Ready, aim, fire!

You must give a lot of thought to money and finances or you will have shortfalls and problems in these areas all your life.

— Brian Tracy from his book Goals!

At the beginning of your education to become financially aware, the first thing you need to do before you start planning & organising, before you build an emergency fund, before you create, monitor and stick to a spending planner, before you repay debt, before you get protection (life insurance, critical illness, income protection), before you focus on your pension, and long before you start investing, the first thing you need to do is set a financial goal or goals.

What is a goal?

I think most people understand what a goal is, but for my benefit, let me state it. A goal is something you want, which you don’t have now or you haven’t done yet. A really sexy goal, for this example only is, on Saturday morning, when I wake, I set myself a goal of cleaning the bathroom. Rock ‘n’ roll, right? Gonna live forever… in that germ free, heavily bleached bathroom.

Let’s set another goal. From today to 30th of September, I am going to run one mile a day in order to lose 3 pounds of weight.

Last one. Every Sunday evening, I will write two thousand words of a novel, which will result in one hundred and four thousand words after a year.
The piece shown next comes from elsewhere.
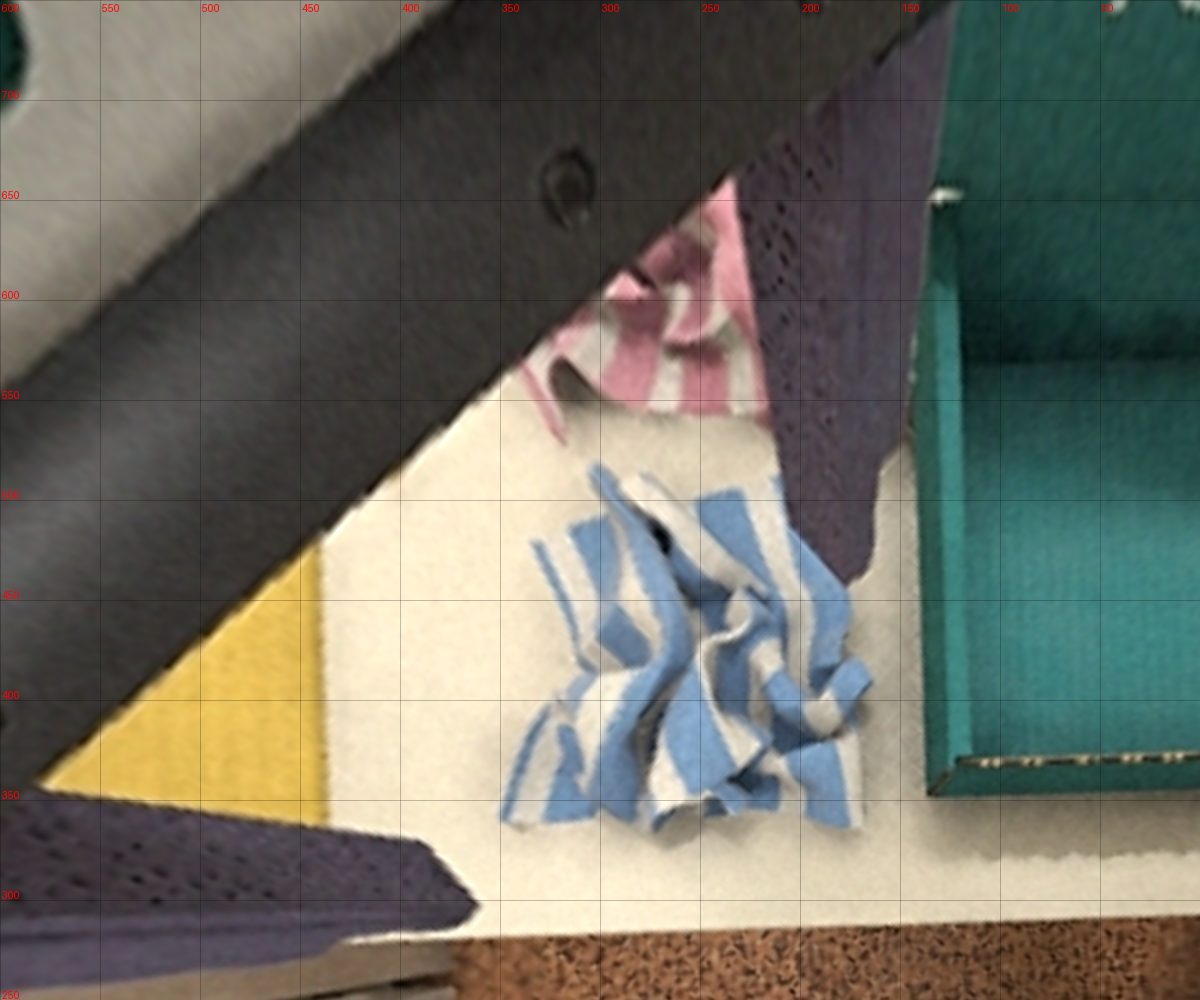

I think the majority of us set life goals without realising, such as cleaning the bathroom. A big portion of us set goals at work with our boss. We set goals at the beginning of the year and track them on a regular basis. Why? Well, that’s easy. Your company gives you money to do stuff. They want you to do the stuff that will help them. They want you to keep doing the stuff to help them by you staying on track, resulting in them getting stuff done by you. Elegantly put.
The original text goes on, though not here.